Bist du der Geier, der sein Herz durchwühlet?
J. Ch. v. Zedlitz's Todtenklänge.

Keine halbe Stunde nach dieser Begebenheit rollte ein Wagen auf dem Wege nach der Stadt, ein großer dreisitziger Wagen, in dem aber, den Kutscher abgerechnet, nur ein Einziger Platz genommen hatte. Es war Otto; seine Lippen waren blaß, denn der Tod hatte sie ja berührt. Allein jagte er dahin, seine letzten Worte an Wilhelm waren auch seine einzigen gewesen.

»Er muß närrisch geworden sein!« sagte einer der Freunde.

»Er hat wieder einmal seinen Raptus,« versetzte ein Anderer, »wie damals beim Examen, als er in der Mathematik nur ein Blatt weißes Papier abgab, weil er sich von dem die Aufsicht führenden Professor beleidigt fühlte.«

»Ich ärgere mich über meinen thörichten Scherz in vollem Ernste!« sagte Wilhelm. »Ich hätte ihn besser kennen müssen! Er hat einen merkwürdigen, unglückseligen Charakter. Gebet mir die Hand darauf, daß kein Wort über den Vorfall gesprochen wird.
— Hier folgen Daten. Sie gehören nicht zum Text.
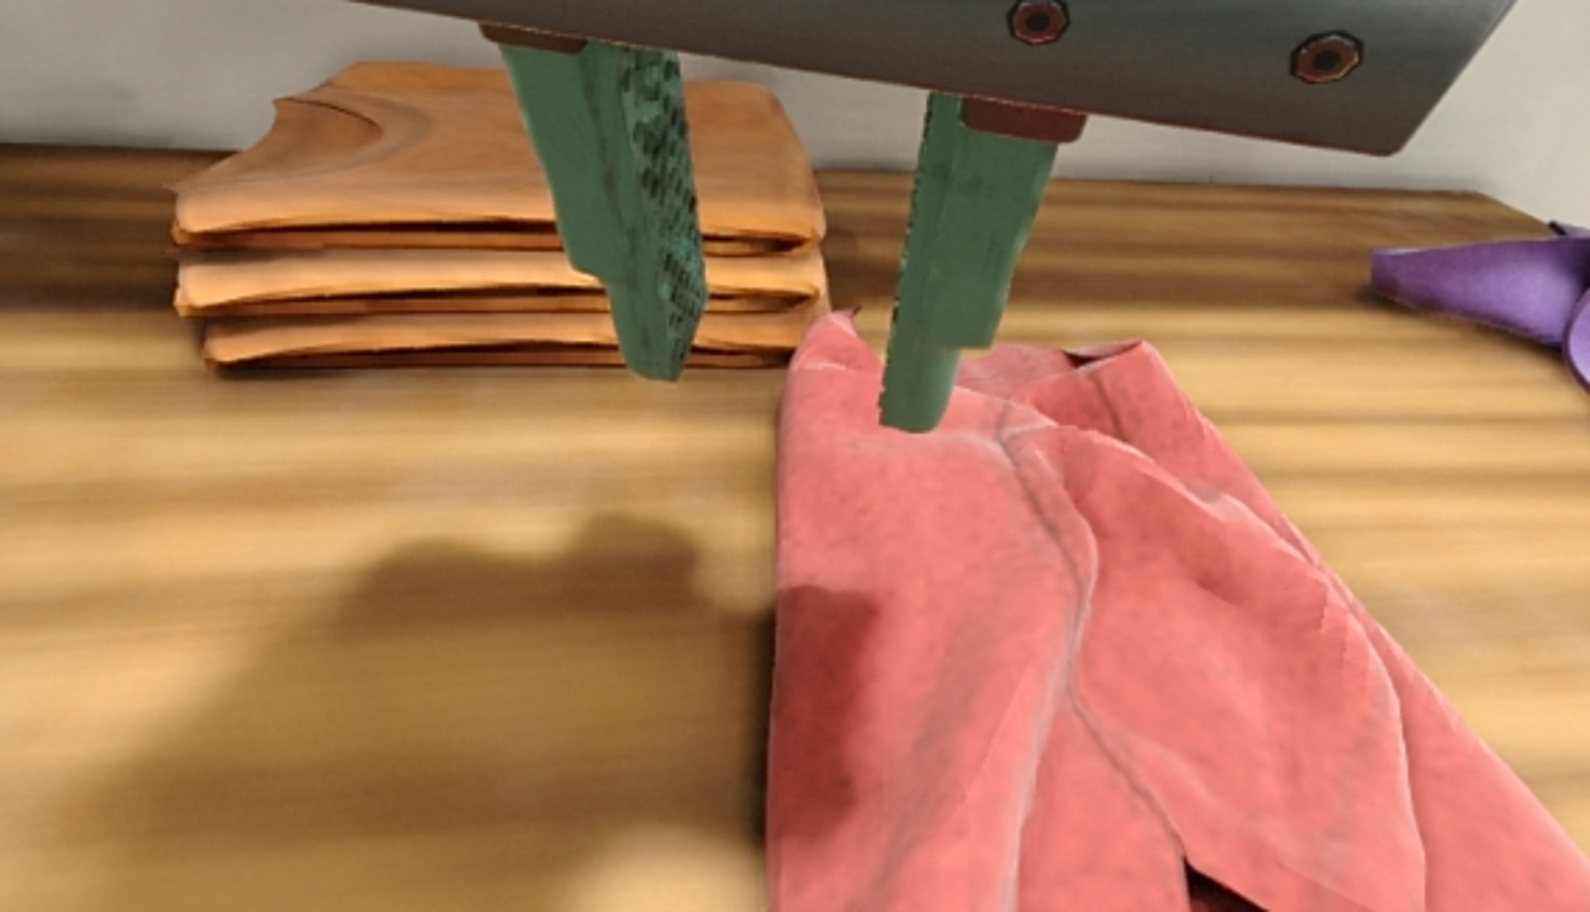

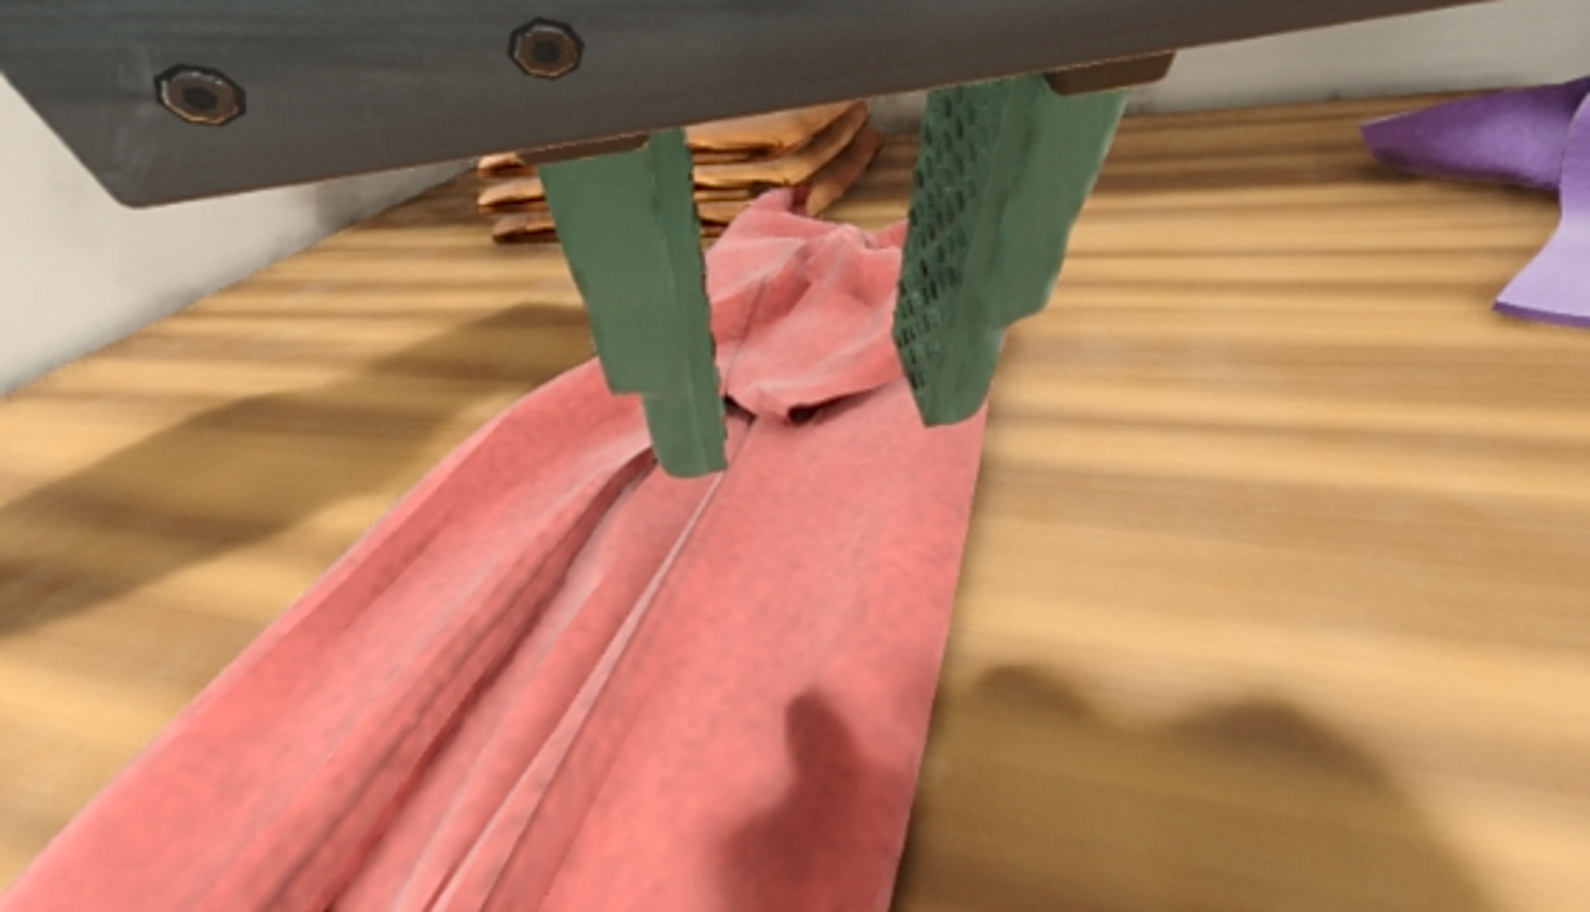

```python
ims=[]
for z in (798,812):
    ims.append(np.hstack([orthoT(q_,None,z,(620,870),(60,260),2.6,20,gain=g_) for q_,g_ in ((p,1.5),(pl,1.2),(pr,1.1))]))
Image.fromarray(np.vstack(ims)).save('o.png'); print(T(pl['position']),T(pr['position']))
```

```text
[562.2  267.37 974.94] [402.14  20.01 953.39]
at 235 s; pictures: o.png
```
Es würde nur zu allerlei Gerede Veranlassung geben und ihn tief verletzen. Das verdient er sicherlich nicht, denn er ist sonst ein vortrefflicher, herrlicher Mensch.«

Sie gaben einander die Hand darauf und fuhren nach der Stadt.

Noch am Abend desselben Tages wollen wir Otto aufsuchen. Wir finden ihn auf seinem Zimmer. Schweigend, mit gekreuzten Armen stand er vor einem Kupferstiche, einer Copie von Horace Bernet's bekanntem Gemälde, welches Mazeppa darstellt, wie er, auf ein wildes Pferd gebunden, durch den Wald jagte. Wölfe blicken mit glühenden Augen durch das Dickicht und zeigen ihre scharfen Zähne.

»Mein eigenes Leben!« seufzte Otto, »auch ich bin an ein solches wildes Pferd gebunden, welches rastlos mit mir dahinjagt. Und keinen Freund, nicht einen einzigen! Wilhelm, ich könnte dich morden! Sie Alle könnte ich in ihrem Blute sehen! O, allmächtiger Gott!« Er bedeckte sein Gesicht mit den Händen und warf sich auf einen Stuhl, aber die Augen hefteten sich immer wieder auf das Bild, welches ihm einen mit seinem eigenen Seelenzustande so verwandten Moment vorhielt.

In diesem Augenblicke ging die Thür auf, und Wilhelm stand vor ihm.

»Wie geht es Ihnen, Zostrup?« fragte er. »Wir sind doch noch immer dieselben alten Freunde, wie sonst?« Bei diesen Worten wollte er ihm die Hand reichen, aber Otto zog die seinige zurück. »Ich habe nichts gethan, was Sie in dem Grade erzürnen könnte!« fuhr Wilhelm fort. »Das Ganze war ein Scherz! Geben Sie mir die Hand, und wir wollen dann kein Wort weiter darüber verlieren!«

»Nie reiche ich dem die Hand, welchen ich hasse!« erwiderte Otto, und seine Lippen wurden weiß, wie seine Wangen.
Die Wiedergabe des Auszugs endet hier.